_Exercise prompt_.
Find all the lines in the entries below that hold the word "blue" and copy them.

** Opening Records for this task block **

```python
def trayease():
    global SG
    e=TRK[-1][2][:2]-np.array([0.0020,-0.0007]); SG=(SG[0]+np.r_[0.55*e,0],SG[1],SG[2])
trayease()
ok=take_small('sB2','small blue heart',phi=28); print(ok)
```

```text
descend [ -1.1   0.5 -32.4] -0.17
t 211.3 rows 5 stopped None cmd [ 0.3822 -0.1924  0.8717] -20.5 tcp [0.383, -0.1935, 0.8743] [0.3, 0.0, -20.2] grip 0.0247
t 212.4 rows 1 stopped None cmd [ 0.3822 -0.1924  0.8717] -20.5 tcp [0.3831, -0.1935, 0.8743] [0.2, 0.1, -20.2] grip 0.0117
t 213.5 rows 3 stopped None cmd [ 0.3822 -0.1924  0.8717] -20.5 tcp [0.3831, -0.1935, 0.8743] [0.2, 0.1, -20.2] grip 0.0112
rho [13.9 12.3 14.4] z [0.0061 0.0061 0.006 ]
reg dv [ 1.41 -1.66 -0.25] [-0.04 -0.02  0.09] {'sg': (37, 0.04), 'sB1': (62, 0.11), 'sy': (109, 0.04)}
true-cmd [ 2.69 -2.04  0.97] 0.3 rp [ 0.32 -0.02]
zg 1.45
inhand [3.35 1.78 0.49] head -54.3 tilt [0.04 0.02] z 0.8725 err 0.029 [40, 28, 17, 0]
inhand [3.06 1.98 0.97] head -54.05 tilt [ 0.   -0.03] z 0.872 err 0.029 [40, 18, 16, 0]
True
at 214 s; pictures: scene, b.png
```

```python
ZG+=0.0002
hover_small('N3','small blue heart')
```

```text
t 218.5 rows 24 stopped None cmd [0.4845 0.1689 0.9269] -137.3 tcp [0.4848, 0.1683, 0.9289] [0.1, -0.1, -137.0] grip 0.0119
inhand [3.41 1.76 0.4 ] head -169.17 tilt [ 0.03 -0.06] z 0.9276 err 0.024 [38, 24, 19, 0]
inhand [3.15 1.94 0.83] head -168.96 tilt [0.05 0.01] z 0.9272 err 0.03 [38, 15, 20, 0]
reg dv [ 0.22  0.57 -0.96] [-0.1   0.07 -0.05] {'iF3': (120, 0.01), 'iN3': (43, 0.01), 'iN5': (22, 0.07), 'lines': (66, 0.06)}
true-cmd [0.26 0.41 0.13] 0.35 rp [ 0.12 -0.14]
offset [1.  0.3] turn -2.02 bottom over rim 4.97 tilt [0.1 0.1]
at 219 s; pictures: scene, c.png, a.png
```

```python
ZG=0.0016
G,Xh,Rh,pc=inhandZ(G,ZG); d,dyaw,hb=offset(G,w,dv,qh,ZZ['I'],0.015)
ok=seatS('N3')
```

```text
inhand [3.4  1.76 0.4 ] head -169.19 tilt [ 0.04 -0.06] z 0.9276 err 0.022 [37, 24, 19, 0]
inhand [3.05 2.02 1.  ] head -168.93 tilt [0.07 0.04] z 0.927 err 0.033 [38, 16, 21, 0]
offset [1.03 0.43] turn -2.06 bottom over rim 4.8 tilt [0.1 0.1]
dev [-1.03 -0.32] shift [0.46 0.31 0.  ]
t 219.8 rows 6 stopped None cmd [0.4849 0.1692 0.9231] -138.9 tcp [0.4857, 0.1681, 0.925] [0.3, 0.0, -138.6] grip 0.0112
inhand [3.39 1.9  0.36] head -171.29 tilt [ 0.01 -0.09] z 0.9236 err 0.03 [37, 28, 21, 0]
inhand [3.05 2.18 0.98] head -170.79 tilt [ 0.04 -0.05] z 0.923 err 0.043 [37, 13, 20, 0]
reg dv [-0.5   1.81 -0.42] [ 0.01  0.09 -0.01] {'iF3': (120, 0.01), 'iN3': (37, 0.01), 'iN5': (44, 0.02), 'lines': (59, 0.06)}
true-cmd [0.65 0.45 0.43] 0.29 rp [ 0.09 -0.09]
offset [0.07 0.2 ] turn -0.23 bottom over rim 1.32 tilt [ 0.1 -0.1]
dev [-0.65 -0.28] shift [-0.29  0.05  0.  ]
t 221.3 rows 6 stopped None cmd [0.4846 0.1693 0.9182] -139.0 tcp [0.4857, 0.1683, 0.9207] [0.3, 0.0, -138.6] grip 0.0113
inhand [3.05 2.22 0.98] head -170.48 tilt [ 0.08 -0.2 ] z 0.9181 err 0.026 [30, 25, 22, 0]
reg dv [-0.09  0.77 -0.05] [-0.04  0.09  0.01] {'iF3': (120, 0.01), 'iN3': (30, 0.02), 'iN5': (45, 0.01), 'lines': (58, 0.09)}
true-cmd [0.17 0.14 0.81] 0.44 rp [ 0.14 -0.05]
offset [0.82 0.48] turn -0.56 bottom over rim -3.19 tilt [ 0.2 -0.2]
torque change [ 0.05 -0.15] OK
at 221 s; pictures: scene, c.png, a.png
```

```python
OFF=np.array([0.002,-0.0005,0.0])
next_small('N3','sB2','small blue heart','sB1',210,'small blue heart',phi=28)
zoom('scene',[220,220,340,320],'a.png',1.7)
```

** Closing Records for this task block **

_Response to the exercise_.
ok=take_small('sB2','small blue heart',phi=28); print(ok)
hover_small('N3','small blue heart')
next_small('N3','sB2','small blue heart','sB1',210,'small blue heart',phi=28)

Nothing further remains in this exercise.